Manfred approached the man, and suddenly, with a shock, saw his face. It was set in a grin—the eyes were wide open, the skin a coppery red.
“Elver! Leon!”
As Leon sprang from the car, Manfred touched the man’s shoulder and he fell limply to the ground. In a second the doctor was on his knees by the side of the still figure.
“Dead,” he said laconically, and then: “Good God!”
He pointed to the neck, where a red patch showed.
“What is that?” asked Manfred steadily.
“The snake!” said the doctor.
V
The Golden Woman
Barberton had been stricken down in the heart of London, under the very eyes of the policeman, it proved.
“Yes, sir, I’ve had him under observation for a quarter of an hour. I saw him walking along the Embankment, admiring the view, long before he stopped here.”
“Did anybody go near him or speak to him?” asked Dr. Elver, looking up.
“No, sir, he stood by himself. I’ll swear that nobody was within two yards of him.
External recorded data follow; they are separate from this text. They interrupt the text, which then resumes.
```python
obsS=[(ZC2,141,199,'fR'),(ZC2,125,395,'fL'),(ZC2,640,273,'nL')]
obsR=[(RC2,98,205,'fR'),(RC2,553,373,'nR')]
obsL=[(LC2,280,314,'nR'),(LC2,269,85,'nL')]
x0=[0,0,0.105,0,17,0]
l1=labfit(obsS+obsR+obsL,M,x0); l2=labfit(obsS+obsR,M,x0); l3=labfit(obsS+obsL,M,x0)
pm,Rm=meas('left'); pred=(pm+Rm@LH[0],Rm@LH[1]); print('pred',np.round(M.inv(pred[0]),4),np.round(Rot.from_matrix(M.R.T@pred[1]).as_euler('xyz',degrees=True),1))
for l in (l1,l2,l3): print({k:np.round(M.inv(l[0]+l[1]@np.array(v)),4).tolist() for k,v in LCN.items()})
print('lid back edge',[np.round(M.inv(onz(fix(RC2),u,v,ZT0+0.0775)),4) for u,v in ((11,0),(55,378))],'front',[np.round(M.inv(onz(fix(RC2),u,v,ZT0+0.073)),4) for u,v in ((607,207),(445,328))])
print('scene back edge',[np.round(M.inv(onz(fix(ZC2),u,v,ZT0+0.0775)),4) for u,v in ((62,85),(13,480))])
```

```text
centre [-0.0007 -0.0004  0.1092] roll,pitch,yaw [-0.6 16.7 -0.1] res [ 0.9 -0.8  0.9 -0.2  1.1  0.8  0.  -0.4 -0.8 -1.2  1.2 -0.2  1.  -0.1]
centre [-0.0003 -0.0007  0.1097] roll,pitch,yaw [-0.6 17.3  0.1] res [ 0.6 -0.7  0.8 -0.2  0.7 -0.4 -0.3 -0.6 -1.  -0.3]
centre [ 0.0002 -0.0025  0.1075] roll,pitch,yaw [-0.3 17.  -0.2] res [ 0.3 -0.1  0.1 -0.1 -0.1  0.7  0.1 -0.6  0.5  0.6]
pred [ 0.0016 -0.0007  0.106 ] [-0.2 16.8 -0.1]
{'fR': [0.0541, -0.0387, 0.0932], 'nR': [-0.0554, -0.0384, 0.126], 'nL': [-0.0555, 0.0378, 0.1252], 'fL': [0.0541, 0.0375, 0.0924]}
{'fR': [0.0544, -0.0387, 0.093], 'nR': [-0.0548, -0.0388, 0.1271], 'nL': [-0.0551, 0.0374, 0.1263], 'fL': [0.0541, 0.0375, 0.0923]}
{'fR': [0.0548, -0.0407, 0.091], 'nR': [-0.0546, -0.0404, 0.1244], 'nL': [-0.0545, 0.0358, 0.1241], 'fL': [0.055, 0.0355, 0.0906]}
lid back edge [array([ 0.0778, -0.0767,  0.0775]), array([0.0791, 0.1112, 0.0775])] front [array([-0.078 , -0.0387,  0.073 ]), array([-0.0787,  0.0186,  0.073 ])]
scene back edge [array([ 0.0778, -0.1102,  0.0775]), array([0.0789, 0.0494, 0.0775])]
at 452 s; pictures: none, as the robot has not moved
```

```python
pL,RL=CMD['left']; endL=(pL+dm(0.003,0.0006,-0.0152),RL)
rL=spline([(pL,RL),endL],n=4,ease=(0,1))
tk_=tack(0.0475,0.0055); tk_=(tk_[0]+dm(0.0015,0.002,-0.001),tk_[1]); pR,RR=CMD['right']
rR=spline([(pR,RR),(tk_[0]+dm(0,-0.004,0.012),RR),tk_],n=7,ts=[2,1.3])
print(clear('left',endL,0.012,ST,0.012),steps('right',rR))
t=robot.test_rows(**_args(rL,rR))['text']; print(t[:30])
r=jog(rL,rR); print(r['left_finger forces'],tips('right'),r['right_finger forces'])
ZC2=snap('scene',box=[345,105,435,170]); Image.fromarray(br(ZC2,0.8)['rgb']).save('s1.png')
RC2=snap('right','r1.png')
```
Of course, people have been passing to and fro, but I have been looking at him all the time, and I’ve not seen man or woman within yards of him, and my eyes were never off him.”
A second policeman had appeared on the scene, and he was sent across to Scotland Yard in Manfred’s car, for the ambulance and the police reserves necessary to clear and keep in circulation the gathering crowd. These returned simultaneously, and the two friends watched the pitiable thing lifted into a stretcher, and waited until the white-bodied vehicle had disappeared with its sad load before they returned to their machine.
Gonsalez took his place at the wheel; George got in by his side. No word was spoken until they were back at Curzon Street. Manfred went in alone, whilst his companion drove the machine to the garage. When he returned, he found Poiccart and George deep in discussion.
“You were right, Raymond.” Leon Gonsalez stripped his thin coat and threw it on a chair. “The accuracy of your forecasts is almost depressing. I am waiting all the time for the inevitable mistake, and I am irritated when this doesn’t occur. You said the snake would reappear, and the snake has reappeared. Prophesy now for me, O seer!”
Poiccart’s heavy face was gloomy; his dark eyes almost hidden under the frown that brought his bushy eyebrows lower.
“One hasn’t to be a seer to know that our association with Barberton will send the snake wriggling towards Curzon Street,” he said. “Was it Gurther or Pfeiffer?”
Manfred considered.
“Pfeiffer, I think. He is the steadier of the two. Gurther has brainstorms; he is on the neurotic side. And that nine-thonged whip of yours, Leon, cannot have added to his mental stability. No, it was Pfeiffer, I’m sure.”
“I suppose the whip unbalanced him a little,” said Leon. He thought over this aspect as though it were one worth consideration. “Gurther is a sort of Jekyll and Hyde, except that there is no virtue to him at all. It is difficult to believe, seeing him dropping languidly into his seat at the opera, that this exquisite young man in his private moments would not change his linen more often than once a month, and would shudder at the sound of a running bath-tap! That almost sounds as though he were a morphia fiend. I remember a case in ’99 … but I am interrupting you?”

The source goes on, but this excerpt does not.